Authors: Mario Benedetti
El primer síntoma de que la estación reanudaba su rutina, fue una corriente de aire. Ambos estornudaron. Luego se encendieron todas las luces. Raúl sostuvo el espejito mientras ella se ponía presentable. Él mismo se peinó un poco. Cuando subían lentamente las escaleras, se cruzaron con la primera avalancha de madrugadores. Él iba pensando en que ni siquiera la había besado y se preguntaba si no se habría pasado de discreto. Afuera no hacía tanto frío como la víspera.
Sin consultas previas, empezaron a caminar por el boulevard Bonne Nouvelle, en dirección a la sucursal de Correos. «¿Y ahora?», dijo Mirta. Raúl sintió que le había quitado la pregunta de los labios. Pero no tuvo oportunidad de responder. Desde la acera de enfrente, otra muchacha, de pantalones negros y buzo verde, les hacía señas para que la esperaran. Raúl pensó que sería una amiga de Mirta. Mirta pensó que sería una conocida de Raúl. Al fin la chica pudo cruzar y los abordó con gran dinamismo y acento mexicano: «Al fin los encuentro, cretinos. Toda la noche llamándolos al apartamento, y nada. ¿Dónde se habían metido? Necesito que Raúl me preste el Appleton. ¿Puedes? ¿O acaso es de Mirta?».
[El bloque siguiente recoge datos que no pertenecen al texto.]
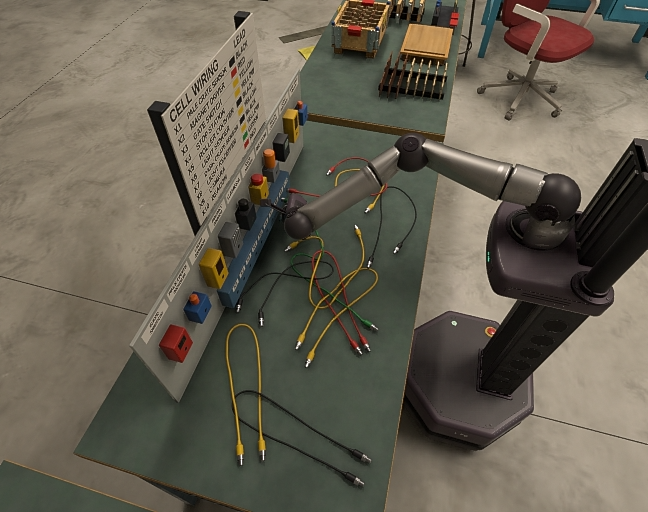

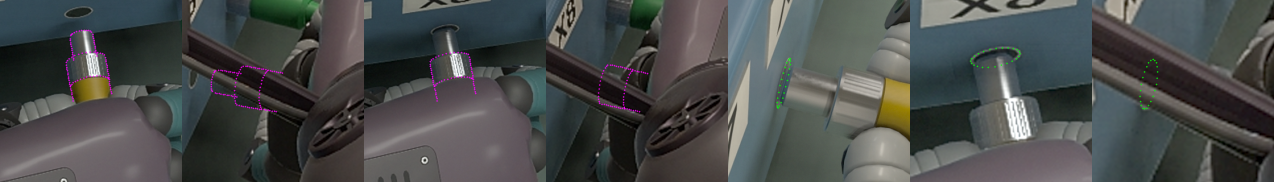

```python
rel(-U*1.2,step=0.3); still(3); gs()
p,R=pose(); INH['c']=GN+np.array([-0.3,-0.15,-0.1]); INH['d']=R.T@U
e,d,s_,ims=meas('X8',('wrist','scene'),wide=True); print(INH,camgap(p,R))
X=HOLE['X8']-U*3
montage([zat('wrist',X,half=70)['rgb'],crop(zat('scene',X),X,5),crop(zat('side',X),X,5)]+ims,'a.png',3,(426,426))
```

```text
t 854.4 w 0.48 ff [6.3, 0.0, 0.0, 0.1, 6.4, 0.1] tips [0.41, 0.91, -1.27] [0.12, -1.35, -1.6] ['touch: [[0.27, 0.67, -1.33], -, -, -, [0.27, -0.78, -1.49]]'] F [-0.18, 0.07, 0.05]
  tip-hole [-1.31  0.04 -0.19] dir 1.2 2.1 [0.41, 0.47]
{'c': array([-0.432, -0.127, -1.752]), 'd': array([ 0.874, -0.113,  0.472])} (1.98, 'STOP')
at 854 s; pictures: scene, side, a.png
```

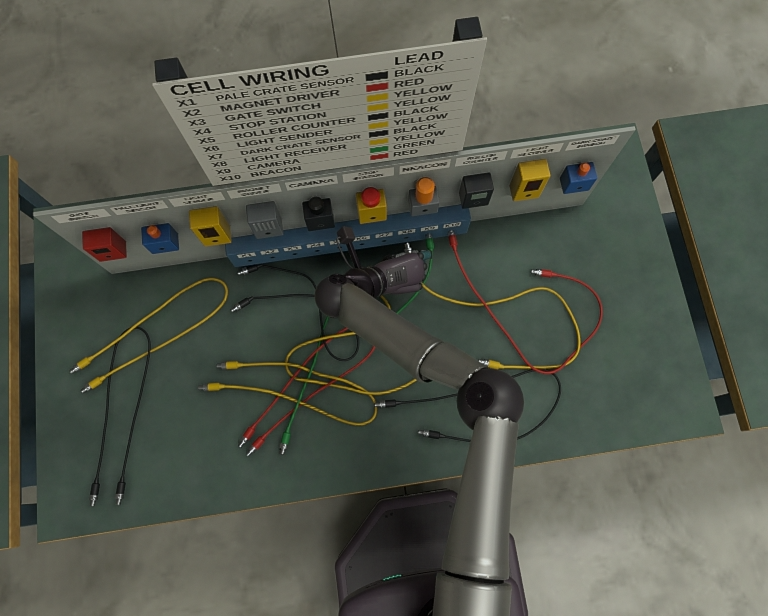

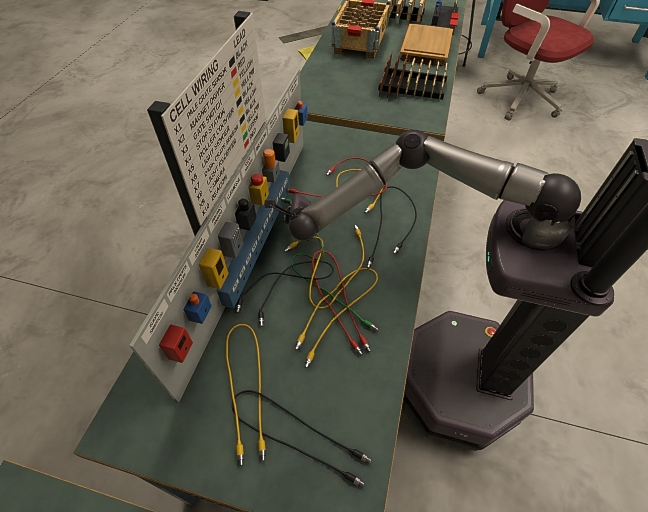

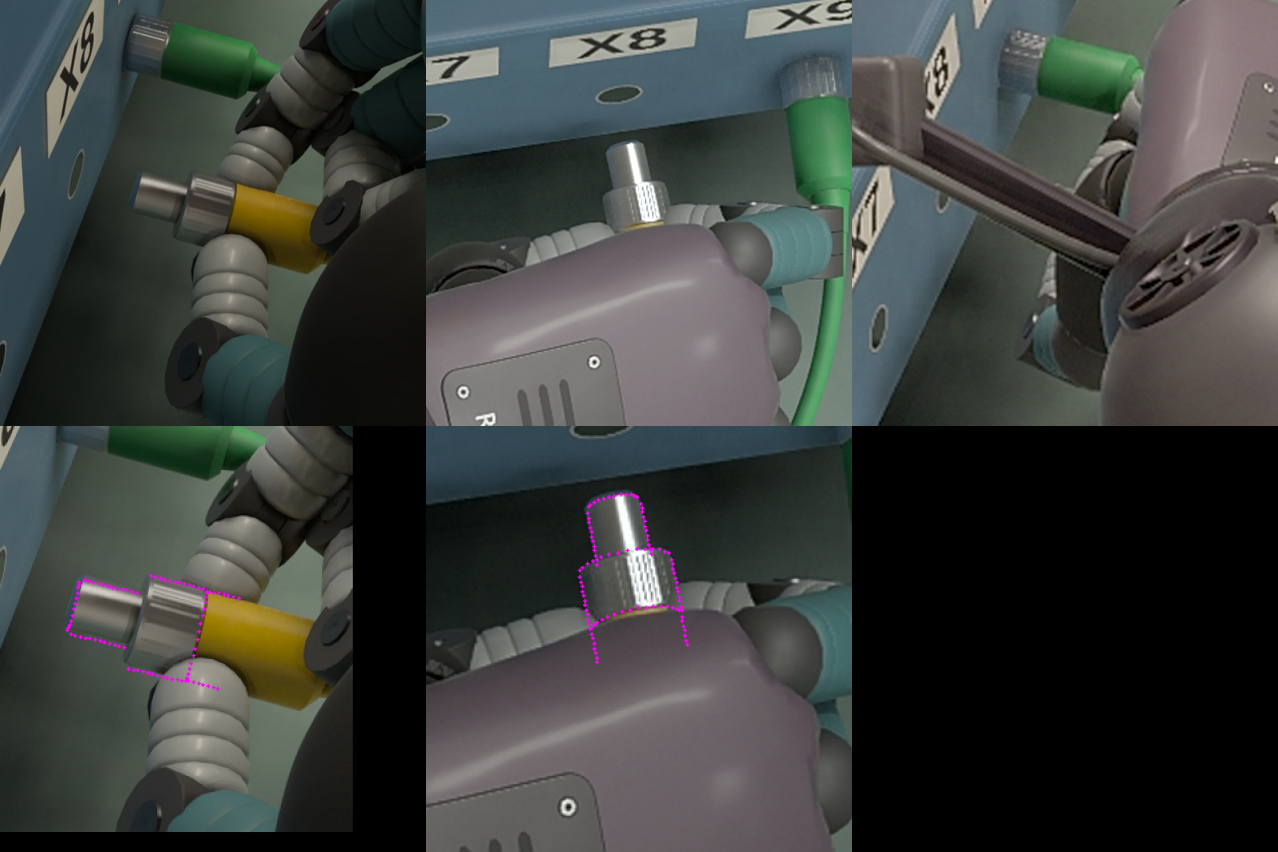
Quedaron mudos e inmóviles. Pero la otra arremetió. «Vamos, no sean malos. De veras lo preciso. Me encargaron una traducción. ¿Qué les parece? No se queden así, como dos estatuas, por no decir como dos idiotas. ¿Van al apartamento? Los acompaño.» Y arrancó por Mazagran hacia la rue de l'Echiquier, acompañando su apuro con un bien acompasado movimiento de trasero. Raúl y Mirta caminaron tras ella, sin hablarse ni tocarse, cada uno metido en su propia expectativa. La chica nueva dobló la esquina y se detuvo frente al número 28. Los tres subieron por la escalera (no había ascensor) hasta el cuarto piso. Frente al apartamento 7, la muchacha dijo: «Bueno, abran». Con un movimiento particularmente cauteloso, Raúl descolgó del cinto su viejo llavero, y vio que había, como siempre, tres llaves. Probó con la primera; no funcionó. Probó con la segunda y pudo abrir la puerta. La chica atropelló hacia el estante de libros que estaba junto a la ventana, casi arrebató el Appleton, besó en ambas mejillas a Raúl, luego a Mirta, y dijo: «Espero que cuando venga esta noche hayan recuperado el habla. ¿Se acuerdan de que hoy quedamos en ir a lo de Emilia? Lleven discos, please». Y salió disparada, dando un portazo.
Mirta se dejó caer sobre el sillón de esterilla. Raúl, sin pronunciar palabra, con el ceño fruncido y los ojos entornados, comenzó a revisar el apartamento. En el estante encontró sus libros, señalados y anotados con su inconfundible trazo rojo; pero había otros nuevos, con las hojas a medio abrir. En la pared del fondo estaba su querida reproducción de Miró; pero además había una de Klee que siempre había codiciado. Sobre la mesa había tres fotos: una, de sus padres; otra, de un señor sospechosamente parecido a Mirta; en la tercera estaban Mirta y él, abrazados sobre la nieve, al parecer muy divertidos.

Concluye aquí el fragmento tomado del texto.